I have a 20ft long ladder leaning against a wall. The top of the ladder is sliding down the wall at a rate of 2ft/sec. I want to know the rate of change of the bottom of the ladder when the top of the ladder is 5ft from the floor. Explicitly, I'm looking for the "rate the bottom of the ladder is sliding away from the wall".
So I know a few things:
$$\begin{align} h &= 20ft \\ \frac{dy}{dt} &= 2ft/sec \\ \frac{dx}{dt} &= ? \end{align}$$
Where $h$ is the hypotenuse of the triangle this makes. I can find $\frac{dx}{dt}$ using Pythagoras' theorem and its derivative:
$$\begin{align} y^2 + x^2 &= 20^2 \\ 2y \frac{dy}{dt} + 2x \frac{dx}{dt} &= 0 \\ y\frac{dy}{dt} + x\frac{dx}{dt} &= 0 \\ y(2) + x\frac{dx}{dt} &= 0 \\ 2y + x\frac{dx}{dt} &= 0 \\ x\frac{dx}{dt} &= -2y \\ \frac{dx}{dt} &= \frac{-2y}{x} \end{align}$$
When $x = 5$, I know:
$$\begin{align} y^2 + 5^2 &= 20^2 \\ y^2 &= 20^2 - 5^2 \\ &= 400 - 25 \\ &= 375 \\ y &= \sqrt{375} \end{align}$$
Combining everything, I get:
$$\begin{align} \frac{dx}{dt} &= \frac{-2(\sqrt{375})}{5} \\ &\approx -7.746 \text{m/s} \end{align}$$
Is there significance to the negative sign to this answer?
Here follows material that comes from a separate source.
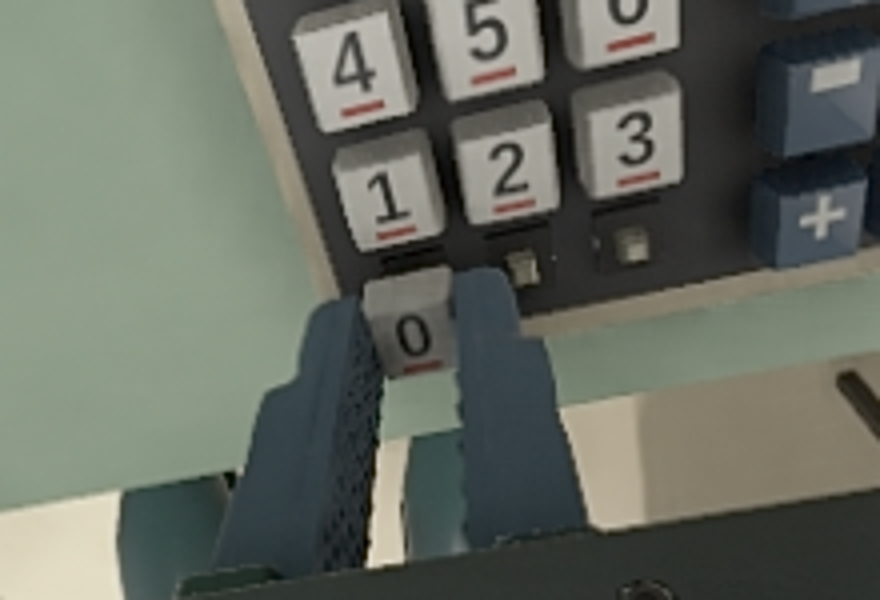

The software I was tested on marked $7.746 \text{m/s}$ as incorrect as I interpreted as it needing the magnitude (a ladder sliding down would not have the bottom going towards the wall). I believe my arithmetic is correct, so I surmise the issue is the sign.